23 Responses to “Need Advice: Single Mothers”
  1. Hsien Lei says:

    b5 blogger Glo of Filipina Soul has been a single mother from the start. E-mail her and see (gloria@b5media.com)?

  2. Susana Perales says:

    Single Mom here…. What can I say, it’s incredibly difficult to be a single parent, but it can be done, and it is done. What I miss the most about not having a partner to share the responsability is free time and someone to share in the decision making process for different issues, such as healthcare, schooling, church etc… Dating is difficult too. However, being a single parent also has it’s rewards. One gets to do exactly what they want to do, and at anytime without any discussions. One gets to spend the money in any way they want to. I suppose the children will also be closer and have bonded so much more with the sole care giver, than with the absent parent. I’ll be happy to share more experiences or give more information regarding this topic, if you’d like.

  3. kbaggott says:

    Hi Susana,

    I sent you an email last night. Thanks for posting this note.

    Kate

  4. Jo says:

    I am a 30 year old single mother of three boys. My (nearly) ex-husband ended our marriage after a night on the beers, two weeks before the birth of son number 3! I cannot say how I have survived. I have lost my home, farm, business, animals and some friends. BUT 18 months down the line I no longer have post natal depression. My children are great, my divorce is nearly complete and I am 100 miles away from the thing I thought was a good enough person to marry. I am lucky as I have great friends and made new ones. Things could have been worse and I have to try to look forward without being scared. My family are really great now but it has taken time and discussions and lots of mis understandings, raw emotions and mis communications.

  5. kbaggott says:

    Jo, 18 months on, I congratulate you. I think you are strong and probably a better mother. I hope your boys grow into men who admire, respect and love you.

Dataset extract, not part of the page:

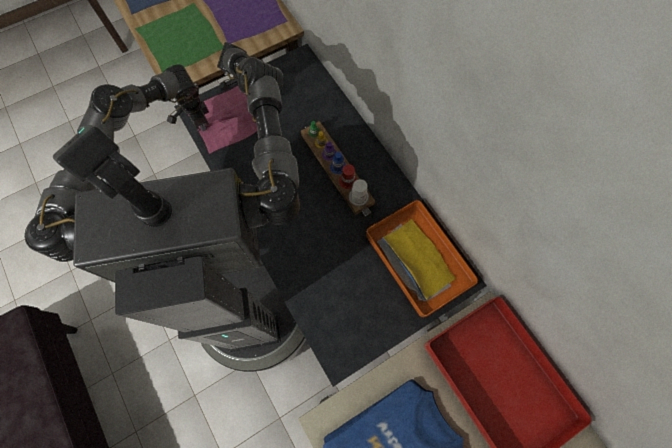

    I appreciate your posting here because there is a difference between post-baby stress and stresses married people shouldn’t have to/ just can’t live with.

    Thank you for telling us all that the end of a marriage is not the end of the world, but the beginning of a new life.

  6. Gloria says:

    hello K, i’d be willing to be interviewed. drop me an email. ;-)

  7. Dorene says:

    Me! I found out about his cheating and he left the first time when I was about five months pregnant. He came back and left again almost exactly a year later.

  8. kbaggott says:

    Hi Dorene & Gloria,

    Please look for my email messages and thank you for commenting here.

  9. Samantha says:

    I have been a single mother from the start. But I have had a very tough time lately. My child’s father has had problems lately and blames everything on me. I am wondering if someone could help me, give advice, or if any one has been through this before. He has quit his job, dropped insurance on my child, and moved away to Florida. He has seen his son 5 times in 14 & 1/2 months. I do not know what to really do about this situation. And I do not know if you have ever thought about things like this, but my son will go to his father if I was to die, instead of my mother, whom we live with. Any advice? sjs72984@yahoo.com

  10. kbaggott says:

    Samantha- Please read http://www.solomother.com

    Christina talks about these issues all the time and, if you leave a will and your husband has no contact, your mother will get your child. Just get that will written!

  11. Samantha says:

    Well thanks kbaggott But the thing is, is that we have never been married. This is just a relationship gone bad to put it in short terms. sjs72984@yahoo.com

  12. Gloria says:

    samantha, i just sent my email to kate. took me a long time to whip up the answers to her single-mom question. here’s a few i’d like to let u know:

    ive never been married too. my ex prcatically disappeared when i told him i was pregnant with his child and blamed me for everything. took me awhile to accept that we won’t come back and help me out. after doing anything i can to reach out and he hadn’t met me halfway, i went ahead and took charge of our lives, mine and my son’s.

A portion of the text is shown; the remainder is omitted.